Elute Intelligence launches dedicated COVID-19 Document Reader to help scientists find vital research more rapidly
Elute Intelligence Holdings (“Elute”) today announces it has launched a dedicated free-to-use online COVID-19 Document Reader to help scientists worldwide tackling the disease to find vital research more rapidly.
The COVID-19 Document Reader draws on Elute’s novel advanced software tools to intelligently search large and complex databases to identify relevant information swiftly and effectively. It is available at https://elute.info.

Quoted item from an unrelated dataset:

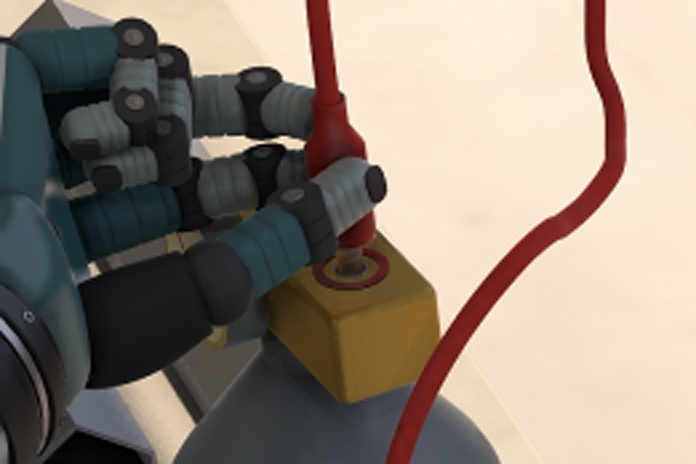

The databases being used include a subset of PubMed, an online resource of more than 30 million citations for papers drawn from Medline, life science journals, books and other sources. Researchers will be able to search this for articles mentioning terms related to the current COVID-19 outbreak, such as coronavirus, COVID, MERS, or SARS. Elute is proactively working with researchers to identify additional datasets.
Elute’s artificial intelligence searches, compares and analyses documents to identify similarities between them by mimicking the way people read. Researchers enter an entire paper already identified as of interest to find other relevant research. They can also create their own documents defining their own interests to enter into the Document Reader to refine searches still further.

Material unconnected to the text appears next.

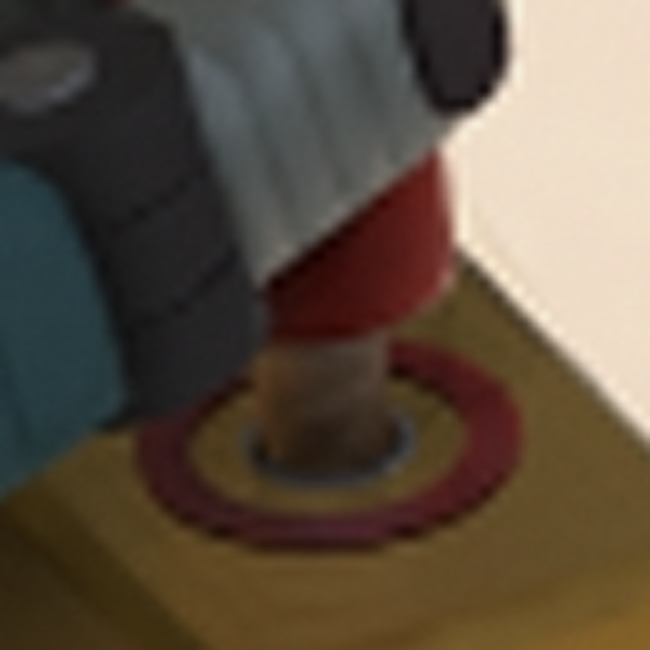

This means the approach is very different to conventional keyword or Boolean search technologies. A patent application has been filed to protect developments of the technology.
Elute is already talking to a number of partners to support and publicise the COVID-19 Document Reader.

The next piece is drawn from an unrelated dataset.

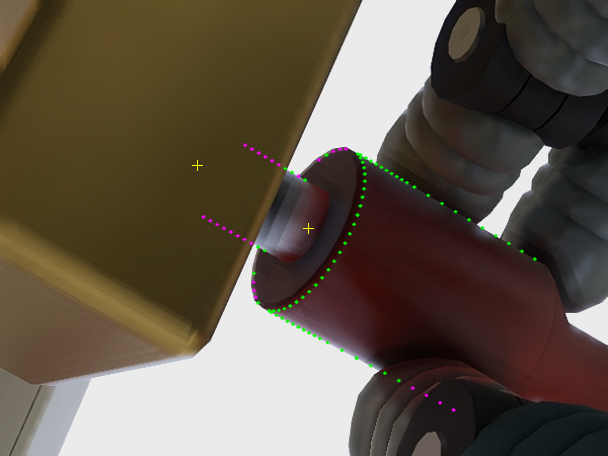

Peter Fischer, Chief Executive Officer of Elute Intelligence, said: “We are proud to be supporting the global fight against COVID-19 by exploiting our unique capability in document search to support scientists in their crucial research.”
Matthew White, Chief Commercialisation Officer of Frontier IP Group, said: “The COVID-19 Document Reader demonstrates just some of Elute’s ability to rapidly identify relevant information in unstructured datasets. It is great to see the team deploy this capability in such a short space of time.”